Noble's long-term issuer default rating, senior unsecured rating and debt ratings of 'BBB-' are being placed on rating watch negative as Fitch expects the company "will focus more on shorter-term and secured financing to lower financing costs amid a difficult operating environment," the ratings firm said in a statement Friday.
The negative watch will be resolved when Noble completes the refinancing its committed bank facilities due this month, and on the announcement of its quarterly results, Fitch said.
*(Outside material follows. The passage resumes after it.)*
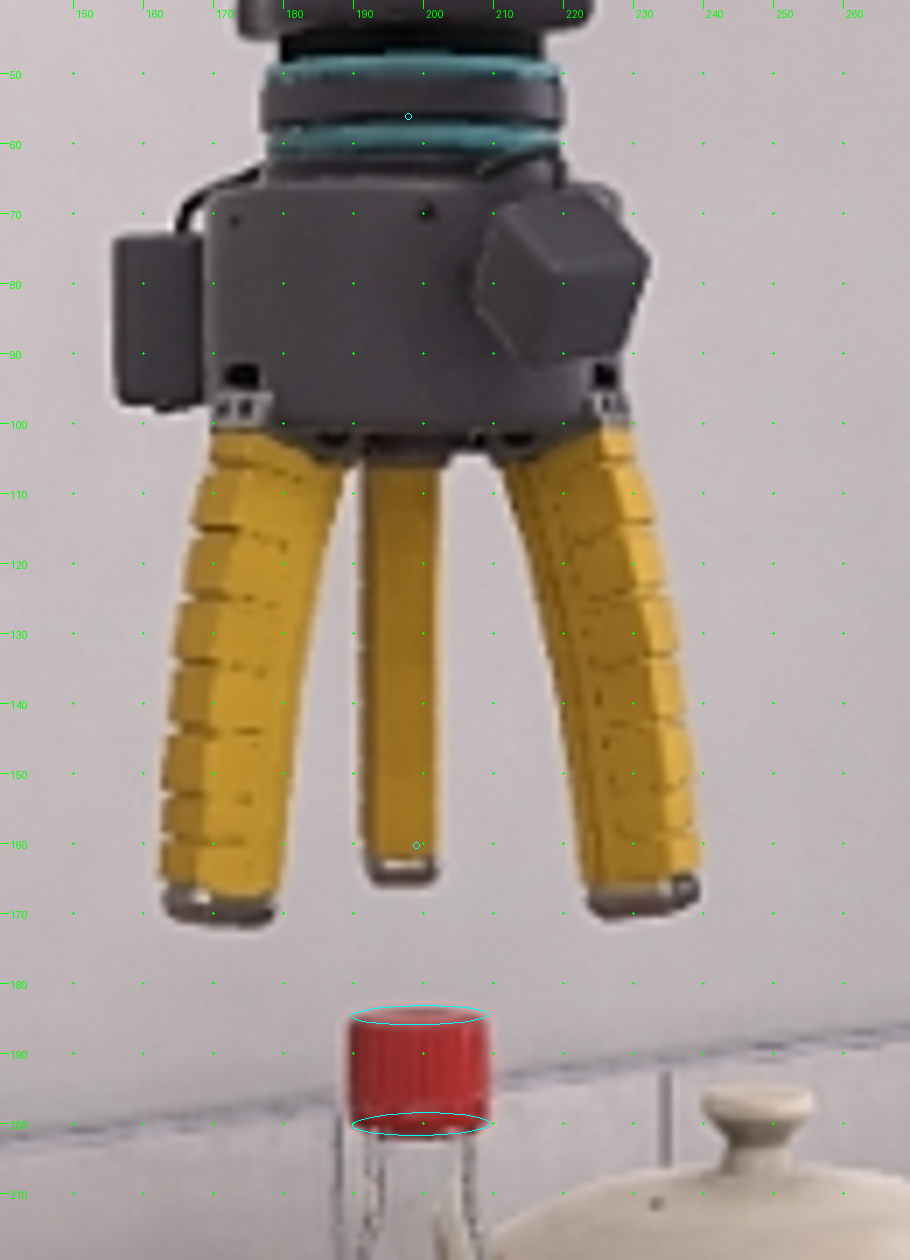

The resolution will also reflect the agency's revised assessment of Noble, including taking into account of its focus on short- term debt financing in the future and its improved balance-sheet structure after it repaying debt, Fitch said.
Noble is seeking to chart a recovery in 2016 after a savage year in which it posted the first annual loss in almost two decades, had its credit rating cut to junk and saw its shares sink along with a rout in raw material prices. While the costs of the group's revolving-credit facility are seen rising, its weighted average cost of debt is expected to remain about the same, Chief Executive Officer Yusuf Alireza said last month.
Noble's shares, which plunged 65 per cent in 2015 and were removed from the blue-chip Straits Times Index, have climbed 1.3 per cent this year to 40.5 Singapore cents by the close of Friday trading on the city's bourse.